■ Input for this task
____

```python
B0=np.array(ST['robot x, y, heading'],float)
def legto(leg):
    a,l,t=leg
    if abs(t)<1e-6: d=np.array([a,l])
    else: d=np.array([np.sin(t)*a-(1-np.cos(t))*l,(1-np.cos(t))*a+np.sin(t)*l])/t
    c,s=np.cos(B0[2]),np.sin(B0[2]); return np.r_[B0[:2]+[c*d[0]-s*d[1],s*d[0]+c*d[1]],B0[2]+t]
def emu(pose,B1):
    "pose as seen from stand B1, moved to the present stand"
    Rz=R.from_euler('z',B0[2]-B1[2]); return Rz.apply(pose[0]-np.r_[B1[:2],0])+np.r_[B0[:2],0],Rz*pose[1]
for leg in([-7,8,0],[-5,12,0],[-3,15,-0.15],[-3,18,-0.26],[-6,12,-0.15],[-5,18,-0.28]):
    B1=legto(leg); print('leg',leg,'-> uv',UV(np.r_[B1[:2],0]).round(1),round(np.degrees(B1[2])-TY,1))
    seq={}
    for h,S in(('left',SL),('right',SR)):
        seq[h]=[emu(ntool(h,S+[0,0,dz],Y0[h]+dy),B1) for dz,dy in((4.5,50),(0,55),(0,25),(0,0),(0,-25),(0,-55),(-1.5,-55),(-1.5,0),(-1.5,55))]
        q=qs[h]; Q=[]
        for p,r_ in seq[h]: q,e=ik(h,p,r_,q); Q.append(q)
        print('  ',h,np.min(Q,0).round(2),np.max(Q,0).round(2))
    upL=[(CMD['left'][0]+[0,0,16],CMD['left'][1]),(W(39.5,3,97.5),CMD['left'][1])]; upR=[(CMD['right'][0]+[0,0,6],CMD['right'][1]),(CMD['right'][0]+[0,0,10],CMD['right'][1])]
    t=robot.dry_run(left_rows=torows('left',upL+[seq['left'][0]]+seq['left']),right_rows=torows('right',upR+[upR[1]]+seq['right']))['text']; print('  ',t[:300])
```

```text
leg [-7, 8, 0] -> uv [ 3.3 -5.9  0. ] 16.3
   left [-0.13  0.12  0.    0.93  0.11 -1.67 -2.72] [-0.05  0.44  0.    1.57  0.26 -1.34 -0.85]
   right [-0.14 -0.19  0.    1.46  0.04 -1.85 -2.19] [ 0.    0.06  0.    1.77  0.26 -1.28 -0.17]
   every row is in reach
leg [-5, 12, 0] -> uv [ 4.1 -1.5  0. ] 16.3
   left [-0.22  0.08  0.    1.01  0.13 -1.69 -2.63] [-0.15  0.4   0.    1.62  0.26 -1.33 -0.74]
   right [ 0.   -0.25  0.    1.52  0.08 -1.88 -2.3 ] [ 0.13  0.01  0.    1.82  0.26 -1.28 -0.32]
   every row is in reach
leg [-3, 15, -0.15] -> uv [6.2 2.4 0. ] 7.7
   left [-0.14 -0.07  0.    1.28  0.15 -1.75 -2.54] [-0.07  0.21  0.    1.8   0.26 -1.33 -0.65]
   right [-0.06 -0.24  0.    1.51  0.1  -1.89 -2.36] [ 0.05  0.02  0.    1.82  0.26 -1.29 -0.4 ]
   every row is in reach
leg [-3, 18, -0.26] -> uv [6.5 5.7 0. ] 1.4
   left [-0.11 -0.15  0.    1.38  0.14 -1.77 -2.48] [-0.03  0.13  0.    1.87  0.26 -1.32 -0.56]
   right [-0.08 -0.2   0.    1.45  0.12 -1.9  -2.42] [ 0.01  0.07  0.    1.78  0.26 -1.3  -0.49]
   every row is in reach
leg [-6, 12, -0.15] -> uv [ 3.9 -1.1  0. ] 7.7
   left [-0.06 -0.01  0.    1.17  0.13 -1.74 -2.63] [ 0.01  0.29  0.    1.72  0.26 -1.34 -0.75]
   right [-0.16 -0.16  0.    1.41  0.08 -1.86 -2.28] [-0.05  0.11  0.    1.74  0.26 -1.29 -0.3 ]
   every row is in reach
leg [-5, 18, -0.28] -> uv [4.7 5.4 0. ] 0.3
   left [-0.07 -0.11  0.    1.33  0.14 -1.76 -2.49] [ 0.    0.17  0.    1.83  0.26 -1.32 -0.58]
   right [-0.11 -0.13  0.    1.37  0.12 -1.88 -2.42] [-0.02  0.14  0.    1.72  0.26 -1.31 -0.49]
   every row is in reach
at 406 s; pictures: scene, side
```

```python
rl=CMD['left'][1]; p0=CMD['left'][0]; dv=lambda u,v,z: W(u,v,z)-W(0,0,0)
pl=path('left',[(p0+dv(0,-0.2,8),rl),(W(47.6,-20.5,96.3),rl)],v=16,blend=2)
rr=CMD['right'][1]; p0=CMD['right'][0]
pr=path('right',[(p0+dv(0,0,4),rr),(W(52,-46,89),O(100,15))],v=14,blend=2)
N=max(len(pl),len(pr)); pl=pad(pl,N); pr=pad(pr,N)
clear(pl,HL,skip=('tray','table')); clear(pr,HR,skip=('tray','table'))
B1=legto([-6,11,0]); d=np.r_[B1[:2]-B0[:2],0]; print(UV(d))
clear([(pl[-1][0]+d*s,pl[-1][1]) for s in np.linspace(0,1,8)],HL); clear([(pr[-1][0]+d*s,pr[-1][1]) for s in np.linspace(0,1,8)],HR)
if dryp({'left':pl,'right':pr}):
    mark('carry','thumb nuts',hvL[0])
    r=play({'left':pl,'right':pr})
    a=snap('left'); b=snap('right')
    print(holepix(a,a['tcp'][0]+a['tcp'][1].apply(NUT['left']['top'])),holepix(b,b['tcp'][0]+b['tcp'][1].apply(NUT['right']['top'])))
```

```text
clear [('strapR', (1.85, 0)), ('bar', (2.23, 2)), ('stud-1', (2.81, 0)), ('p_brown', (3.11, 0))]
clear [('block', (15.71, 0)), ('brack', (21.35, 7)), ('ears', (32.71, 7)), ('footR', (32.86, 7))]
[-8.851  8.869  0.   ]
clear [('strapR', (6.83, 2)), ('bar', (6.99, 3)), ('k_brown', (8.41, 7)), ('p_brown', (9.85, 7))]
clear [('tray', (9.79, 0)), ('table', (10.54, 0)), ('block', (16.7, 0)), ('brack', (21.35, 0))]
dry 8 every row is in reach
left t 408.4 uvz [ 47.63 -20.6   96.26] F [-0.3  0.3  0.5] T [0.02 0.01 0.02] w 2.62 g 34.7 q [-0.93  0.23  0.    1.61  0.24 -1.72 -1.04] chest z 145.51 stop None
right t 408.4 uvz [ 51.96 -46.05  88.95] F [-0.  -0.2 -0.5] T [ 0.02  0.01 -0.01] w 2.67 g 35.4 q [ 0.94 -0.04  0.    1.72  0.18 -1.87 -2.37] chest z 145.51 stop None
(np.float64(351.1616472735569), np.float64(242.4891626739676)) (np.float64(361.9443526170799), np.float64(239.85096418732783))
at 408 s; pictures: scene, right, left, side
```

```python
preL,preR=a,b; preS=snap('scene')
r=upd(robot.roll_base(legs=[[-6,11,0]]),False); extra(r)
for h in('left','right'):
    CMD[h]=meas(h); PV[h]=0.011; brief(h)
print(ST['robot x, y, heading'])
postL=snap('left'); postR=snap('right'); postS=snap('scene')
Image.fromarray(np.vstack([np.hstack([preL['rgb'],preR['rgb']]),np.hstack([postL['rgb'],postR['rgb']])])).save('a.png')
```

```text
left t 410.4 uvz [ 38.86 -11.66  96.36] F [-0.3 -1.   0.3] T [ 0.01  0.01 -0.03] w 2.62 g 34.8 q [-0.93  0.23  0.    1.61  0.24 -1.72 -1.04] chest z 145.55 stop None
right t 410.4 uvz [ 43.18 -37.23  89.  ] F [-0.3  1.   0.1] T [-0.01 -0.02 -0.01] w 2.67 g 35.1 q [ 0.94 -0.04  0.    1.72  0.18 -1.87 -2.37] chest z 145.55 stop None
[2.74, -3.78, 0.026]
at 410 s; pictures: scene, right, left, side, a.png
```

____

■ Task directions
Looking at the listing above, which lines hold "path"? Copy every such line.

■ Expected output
pl=path('left',[(p0+dv(0,-0.2,8),rl),(W(47.6,-20.5,96.3),rl)],v=16,blend=2)
pr=path('right',[(p0+dv(0,0,4),rr),(W(52,-46,89),O(100,15))],v=14,blend=2)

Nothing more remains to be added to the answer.